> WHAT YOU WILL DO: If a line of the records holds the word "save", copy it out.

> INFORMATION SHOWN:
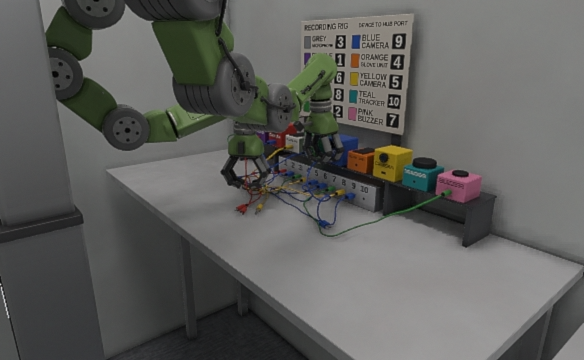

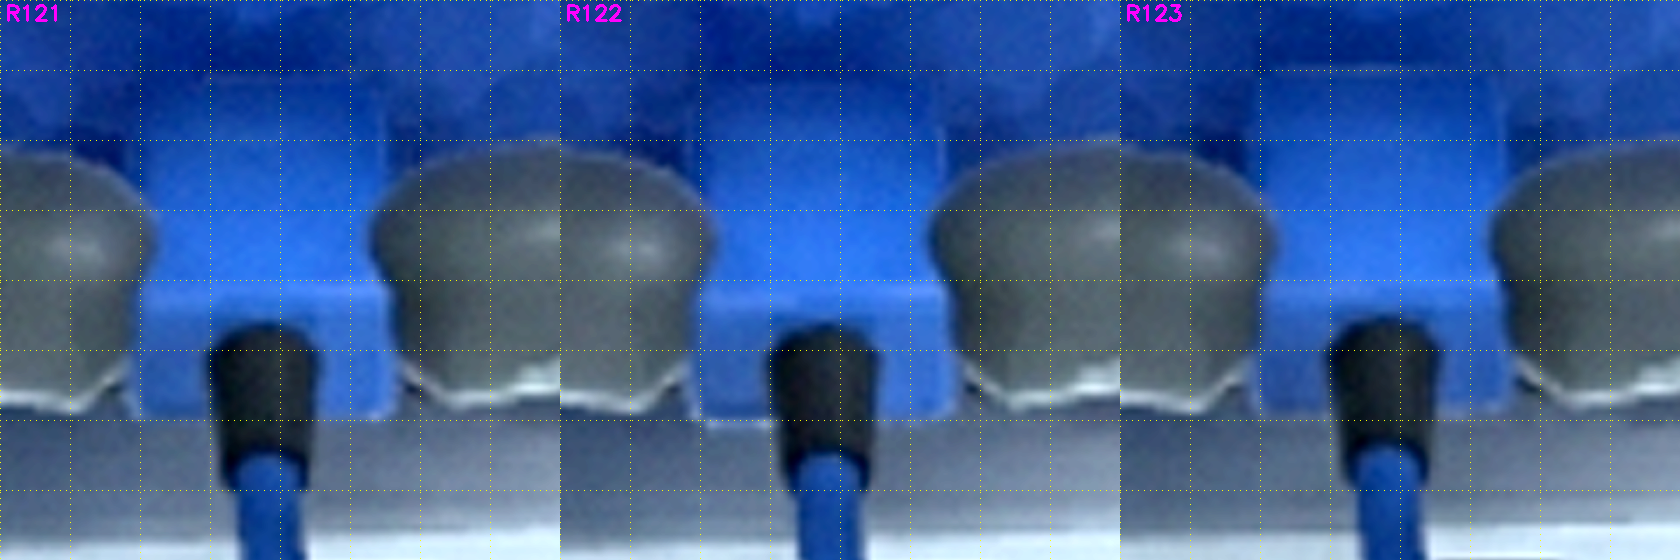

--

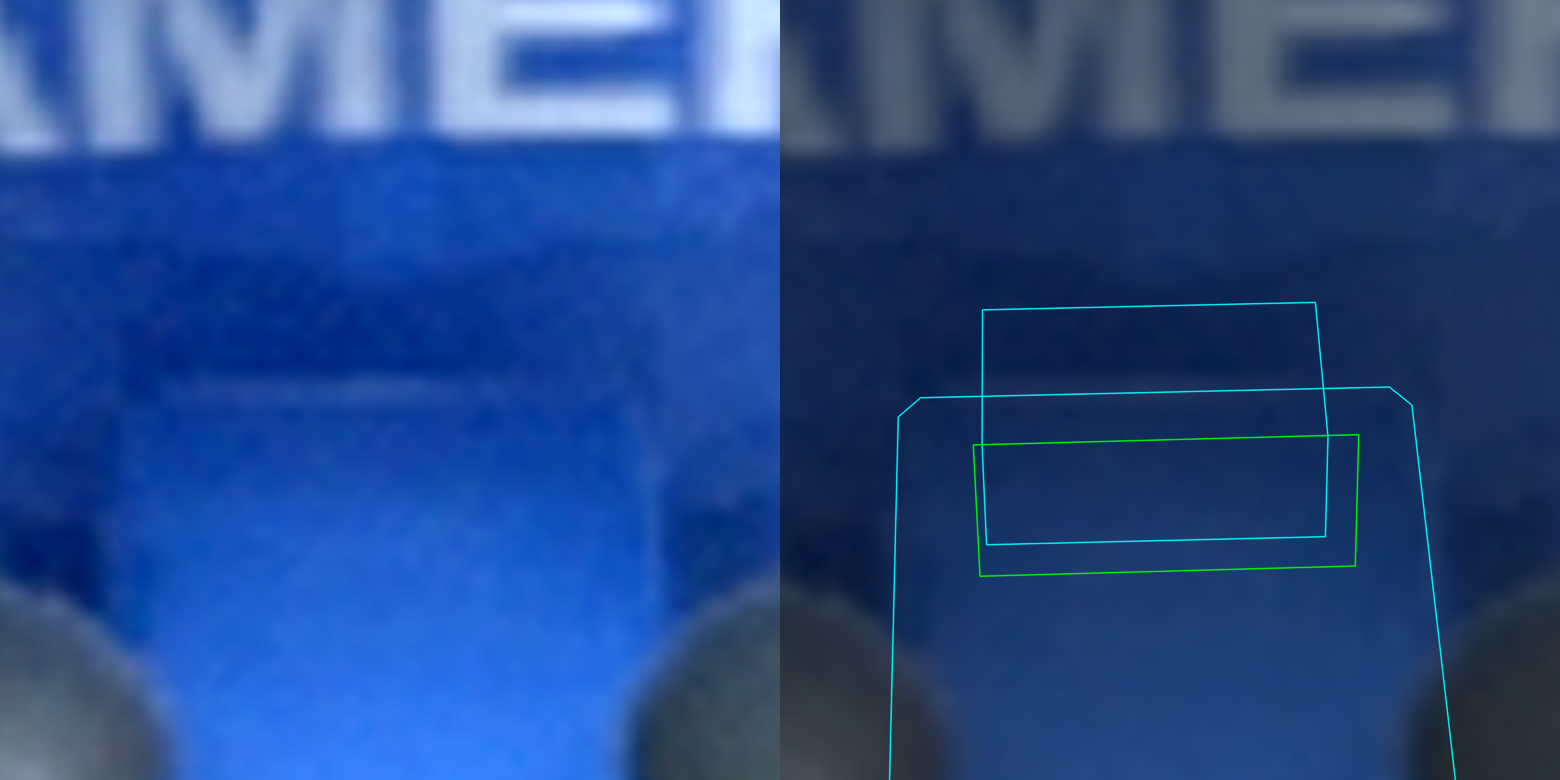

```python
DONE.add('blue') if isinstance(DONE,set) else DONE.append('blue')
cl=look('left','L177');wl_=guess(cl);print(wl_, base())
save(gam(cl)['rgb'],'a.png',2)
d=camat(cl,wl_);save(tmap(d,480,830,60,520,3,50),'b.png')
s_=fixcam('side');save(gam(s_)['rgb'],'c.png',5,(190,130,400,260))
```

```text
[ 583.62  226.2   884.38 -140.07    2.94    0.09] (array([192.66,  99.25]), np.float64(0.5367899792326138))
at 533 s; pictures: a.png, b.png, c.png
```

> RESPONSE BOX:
save(gam(cl)['rgb'],'a.png',2)
d=camat(cl,wl_);save(tmap(d,480,830,60,520,3,50),'b.png')
s_=fixcam('side');save(gam(s_)['rgb'],'c.png',5,(190,130,400,260))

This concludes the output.